At the meeting the RSK insisted on the withdrawal of the HV from western Slavonia and the gradual implementation of a ceasefire, followed by economic cooperation before a political settlement was discussed. The Croatian delegation did not intend to negotiate, but to prepare diplomatically for a military resolution of the war. Stoltenberg proposed a seven-point compromise, including negotiations based on the Z-4 Plan, beginning on 10 August. The proposal was initially accepted by Babić, who then expressed reservations about the Z-4 Plan as a political settlement when he was asked to publicly declare support for the Stoltenberg proposal (so the Novaković delegation would follow his lead). Pašalić then asked Novaković to accept Croatia's seven demands, including immediate replacement of the RSK with a Croatian civilian government. Novaković refused Pašalić's proposal, indicating that he accepted the Stoltenberg proposal instead, and Pašalić declared that the RSK had declined a Croatian offer to negotiate. Croatia did not consider Babić powerful enough to secure support for an initiative from Martić, and thus unable to commit the RSK to an agreement. This view was supported by Babić himself, who told Galbraith during their 2 August meeting in Belgrade that Martić would only obey Milošević. On 4 August Croatia launched Operation Storm against the RSK and, according to Galbraith, effectively terminated the Z-4 Plan and its associated political process.

One final attempt, organised by Babić, was made to revive the Z-4 Plan on 16 August. This initiative called for negotiating each point of the plan and extending the autonomous areas to eastern Slavonia. However, Ahrens and Stoltenberg considered any talks between Croatia and the exiled, discredited leaders of the RSK impossible. When they consulted Šarinić about the initiative, he dismissed any possibility of negotiation.

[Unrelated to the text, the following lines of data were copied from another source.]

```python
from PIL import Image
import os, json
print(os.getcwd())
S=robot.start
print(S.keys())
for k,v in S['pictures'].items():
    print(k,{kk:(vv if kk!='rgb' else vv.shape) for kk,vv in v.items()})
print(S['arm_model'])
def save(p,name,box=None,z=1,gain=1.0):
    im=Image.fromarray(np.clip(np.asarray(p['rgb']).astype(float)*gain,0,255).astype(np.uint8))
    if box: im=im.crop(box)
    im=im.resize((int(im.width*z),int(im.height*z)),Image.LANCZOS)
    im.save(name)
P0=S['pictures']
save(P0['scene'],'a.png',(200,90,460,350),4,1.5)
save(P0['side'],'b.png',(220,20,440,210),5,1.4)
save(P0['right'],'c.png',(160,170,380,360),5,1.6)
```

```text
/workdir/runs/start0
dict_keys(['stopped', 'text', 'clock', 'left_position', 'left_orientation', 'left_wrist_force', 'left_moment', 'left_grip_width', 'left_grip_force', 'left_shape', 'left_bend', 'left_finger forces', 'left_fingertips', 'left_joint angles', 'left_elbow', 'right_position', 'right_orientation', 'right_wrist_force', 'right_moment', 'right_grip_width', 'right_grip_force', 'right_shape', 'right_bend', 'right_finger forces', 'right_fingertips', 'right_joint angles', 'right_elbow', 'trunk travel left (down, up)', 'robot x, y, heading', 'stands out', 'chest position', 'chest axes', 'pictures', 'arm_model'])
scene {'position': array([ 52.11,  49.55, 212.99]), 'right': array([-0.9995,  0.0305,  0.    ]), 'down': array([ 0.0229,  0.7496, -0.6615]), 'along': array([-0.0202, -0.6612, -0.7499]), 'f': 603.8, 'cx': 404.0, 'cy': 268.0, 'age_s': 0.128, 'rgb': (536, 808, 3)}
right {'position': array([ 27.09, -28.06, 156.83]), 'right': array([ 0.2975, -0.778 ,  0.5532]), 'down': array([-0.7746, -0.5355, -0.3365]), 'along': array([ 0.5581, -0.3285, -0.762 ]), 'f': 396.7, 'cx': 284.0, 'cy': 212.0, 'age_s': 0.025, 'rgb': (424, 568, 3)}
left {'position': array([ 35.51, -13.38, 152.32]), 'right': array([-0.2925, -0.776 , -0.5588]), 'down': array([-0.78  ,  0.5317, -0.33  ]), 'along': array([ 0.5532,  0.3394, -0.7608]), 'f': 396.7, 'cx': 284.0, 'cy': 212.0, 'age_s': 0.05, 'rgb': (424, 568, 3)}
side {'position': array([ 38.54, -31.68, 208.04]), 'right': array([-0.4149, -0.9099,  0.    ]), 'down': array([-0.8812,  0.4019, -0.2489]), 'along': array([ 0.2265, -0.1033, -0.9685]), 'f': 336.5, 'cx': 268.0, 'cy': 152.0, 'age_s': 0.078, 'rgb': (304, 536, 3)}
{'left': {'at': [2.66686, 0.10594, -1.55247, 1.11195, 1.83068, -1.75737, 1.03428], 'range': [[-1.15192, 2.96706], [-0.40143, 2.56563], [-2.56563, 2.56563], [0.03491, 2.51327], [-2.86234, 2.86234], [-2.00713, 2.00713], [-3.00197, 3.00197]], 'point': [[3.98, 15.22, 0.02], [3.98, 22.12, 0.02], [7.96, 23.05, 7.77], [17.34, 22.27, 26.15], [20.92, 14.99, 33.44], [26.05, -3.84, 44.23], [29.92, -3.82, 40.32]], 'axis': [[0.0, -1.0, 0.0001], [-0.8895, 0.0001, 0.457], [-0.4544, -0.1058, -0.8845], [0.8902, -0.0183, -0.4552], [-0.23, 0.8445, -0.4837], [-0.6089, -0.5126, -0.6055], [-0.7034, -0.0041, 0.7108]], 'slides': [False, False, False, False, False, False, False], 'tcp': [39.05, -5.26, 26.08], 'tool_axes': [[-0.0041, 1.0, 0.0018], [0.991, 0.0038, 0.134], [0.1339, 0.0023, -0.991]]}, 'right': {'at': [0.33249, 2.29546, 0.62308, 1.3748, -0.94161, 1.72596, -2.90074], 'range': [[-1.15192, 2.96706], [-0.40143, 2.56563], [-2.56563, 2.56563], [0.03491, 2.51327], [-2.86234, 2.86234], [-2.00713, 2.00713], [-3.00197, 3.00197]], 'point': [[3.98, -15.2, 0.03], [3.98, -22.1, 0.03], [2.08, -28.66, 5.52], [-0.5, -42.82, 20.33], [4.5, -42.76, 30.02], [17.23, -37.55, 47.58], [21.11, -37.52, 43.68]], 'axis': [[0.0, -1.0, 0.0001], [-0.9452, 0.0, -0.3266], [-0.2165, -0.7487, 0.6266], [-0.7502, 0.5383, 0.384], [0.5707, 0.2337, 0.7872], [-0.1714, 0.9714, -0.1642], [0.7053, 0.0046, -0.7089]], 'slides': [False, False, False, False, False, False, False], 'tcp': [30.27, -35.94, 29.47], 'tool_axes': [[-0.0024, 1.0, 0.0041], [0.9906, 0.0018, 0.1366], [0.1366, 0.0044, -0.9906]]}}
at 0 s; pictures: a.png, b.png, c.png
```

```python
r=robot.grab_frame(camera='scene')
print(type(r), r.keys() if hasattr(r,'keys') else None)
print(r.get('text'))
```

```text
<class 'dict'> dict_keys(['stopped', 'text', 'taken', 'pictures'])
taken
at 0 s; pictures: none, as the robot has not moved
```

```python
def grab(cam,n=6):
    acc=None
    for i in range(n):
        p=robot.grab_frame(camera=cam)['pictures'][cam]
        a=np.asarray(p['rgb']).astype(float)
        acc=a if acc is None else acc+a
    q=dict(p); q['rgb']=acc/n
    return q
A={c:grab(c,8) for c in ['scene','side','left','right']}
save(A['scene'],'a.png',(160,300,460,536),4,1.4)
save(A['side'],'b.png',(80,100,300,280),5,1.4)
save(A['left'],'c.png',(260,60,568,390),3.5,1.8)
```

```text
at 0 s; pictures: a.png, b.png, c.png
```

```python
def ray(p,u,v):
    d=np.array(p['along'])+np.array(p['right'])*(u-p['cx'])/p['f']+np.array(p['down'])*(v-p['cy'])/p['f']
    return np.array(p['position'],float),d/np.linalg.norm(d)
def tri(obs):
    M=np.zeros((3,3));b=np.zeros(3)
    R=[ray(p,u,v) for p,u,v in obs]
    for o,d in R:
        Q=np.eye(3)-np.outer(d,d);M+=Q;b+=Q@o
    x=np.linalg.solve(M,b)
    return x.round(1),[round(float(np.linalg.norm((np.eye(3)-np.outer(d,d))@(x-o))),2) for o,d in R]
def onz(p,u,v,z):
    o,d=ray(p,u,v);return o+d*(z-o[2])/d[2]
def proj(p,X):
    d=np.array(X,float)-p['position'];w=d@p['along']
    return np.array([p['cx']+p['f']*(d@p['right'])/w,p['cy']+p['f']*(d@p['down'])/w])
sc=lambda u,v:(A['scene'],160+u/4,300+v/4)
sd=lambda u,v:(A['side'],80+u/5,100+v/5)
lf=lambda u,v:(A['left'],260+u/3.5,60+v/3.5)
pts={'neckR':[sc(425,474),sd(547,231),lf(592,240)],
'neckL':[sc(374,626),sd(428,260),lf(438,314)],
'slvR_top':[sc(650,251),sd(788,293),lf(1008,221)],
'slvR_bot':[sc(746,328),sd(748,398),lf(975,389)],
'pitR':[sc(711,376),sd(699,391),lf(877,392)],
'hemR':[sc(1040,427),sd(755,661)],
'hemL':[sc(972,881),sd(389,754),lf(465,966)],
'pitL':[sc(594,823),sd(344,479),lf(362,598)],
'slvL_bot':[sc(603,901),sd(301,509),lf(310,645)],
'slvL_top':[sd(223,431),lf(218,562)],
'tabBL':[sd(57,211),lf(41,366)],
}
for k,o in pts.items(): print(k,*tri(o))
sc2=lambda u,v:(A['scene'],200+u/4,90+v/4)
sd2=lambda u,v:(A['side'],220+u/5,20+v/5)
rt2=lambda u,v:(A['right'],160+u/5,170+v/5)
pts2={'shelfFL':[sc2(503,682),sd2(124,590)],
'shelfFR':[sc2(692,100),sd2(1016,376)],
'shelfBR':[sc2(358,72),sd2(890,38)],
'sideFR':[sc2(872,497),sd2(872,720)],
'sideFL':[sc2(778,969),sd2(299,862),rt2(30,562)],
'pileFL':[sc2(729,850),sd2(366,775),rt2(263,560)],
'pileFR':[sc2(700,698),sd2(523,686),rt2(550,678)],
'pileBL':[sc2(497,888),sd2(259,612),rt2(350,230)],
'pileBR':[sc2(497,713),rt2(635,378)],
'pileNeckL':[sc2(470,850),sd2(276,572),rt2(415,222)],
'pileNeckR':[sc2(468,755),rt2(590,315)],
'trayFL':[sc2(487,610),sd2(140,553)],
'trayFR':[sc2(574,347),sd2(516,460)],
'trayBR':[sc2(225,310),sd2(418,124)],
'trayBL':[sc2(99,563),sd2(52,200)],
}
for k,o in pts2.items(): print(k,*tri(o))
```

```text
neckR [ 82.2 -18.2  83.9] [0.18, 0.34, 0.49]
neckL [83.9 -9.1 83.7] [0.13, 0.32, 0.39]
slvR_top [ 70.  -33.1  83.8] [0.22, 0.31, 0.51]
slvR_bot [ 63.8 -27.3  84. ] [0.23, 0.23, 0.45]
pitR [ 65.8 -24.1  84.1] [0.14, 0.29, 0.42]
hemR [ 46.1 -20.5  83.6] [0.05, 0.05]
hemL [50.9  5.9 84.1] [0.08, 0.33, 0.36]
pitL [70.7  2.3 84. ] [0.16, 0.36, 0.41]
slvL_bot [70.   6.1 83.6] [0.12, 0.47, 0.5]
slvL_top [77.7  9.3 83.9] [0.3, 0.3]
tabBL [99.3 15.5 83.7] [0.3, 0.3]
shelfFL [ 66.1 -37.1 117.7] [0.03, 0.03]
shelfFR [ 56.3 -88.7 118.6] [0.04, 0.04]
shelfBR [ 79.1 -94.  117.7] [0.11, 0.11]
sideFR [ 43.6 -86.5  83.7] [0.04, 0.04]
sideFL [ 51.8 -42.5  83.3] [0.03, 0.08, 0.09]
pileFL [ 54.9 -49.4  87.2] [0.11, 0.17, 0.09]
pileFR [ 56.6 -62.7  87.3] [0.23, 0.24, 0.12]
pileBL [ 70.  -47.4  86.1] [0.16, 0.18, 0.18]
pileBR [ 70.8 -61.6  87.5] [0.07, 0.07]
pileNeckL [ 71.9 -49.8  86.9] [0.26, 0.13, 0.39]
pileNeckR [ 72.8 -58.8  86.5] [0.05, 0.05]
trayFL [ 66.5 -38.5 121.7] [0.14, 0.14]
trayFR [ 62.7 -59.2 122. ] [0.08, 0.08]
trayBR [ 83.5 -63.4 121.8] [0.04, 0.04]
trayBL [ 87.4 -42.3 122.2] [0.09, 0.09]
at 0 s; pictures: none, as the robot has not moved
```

===September 1995 and beyond===
Following Croatian military success against the RSK during Operation Storm in August, and in Bosnia and Herzegovina against the Republika Srpska during Operation Mistral 2 in September, US President Bill Clinton announced a new peace initiative for Bosnia and Herzegovina. This initiative, which aimed to restore eastern Slavonia to Croatia, was based on Croatian sovereignty and the Z-4 Plan. Gailbraith sought to reconcile the plan with new circumstances in the field; an example was limited self-government for Croatian Serbs in eastern Slavonian municipalities where they comprised a majority of the 1991 population; after Croatia objected, the proposal was replaced with provisions from the Constitution of Croatia. By early October the process led to the Erdut Agreement, establishing a framework for restoring eastern Slavonia to Croatian rule. When the agreement was first implemented in 1996, there were concerns in Croatia that the process might result in "covert" implementation of the Z-4 Plan in eastern Slavonia and political autonomy for the region.

The Z-4 Plan was again resurrected in 1999 as a template for the Rambouillet Agreement, a proposed peace treaty negotiated between FR Yugoslavia and ethnic Albanians living in Kosovo. In 2005, after the Kosovo War, Serbia and Montenegro attempted to resolve the Kosovo status process by tabling a peace plan offering broad autonomy for Kosovo. According to Drašković, then foreign minister of Serbia and Montenegro, the plan was a "mirror image of the Z-4 Plan". That year an "RSK government-in-exile" was set up in Belgrade, demanding the revival of the Z-4 Plan in Croatia (a move condemned by Drašković and Serbian President Boris Tadić). The same idea was put forward in 2010 by a Serb refugee organisation led by Savo Štrbac.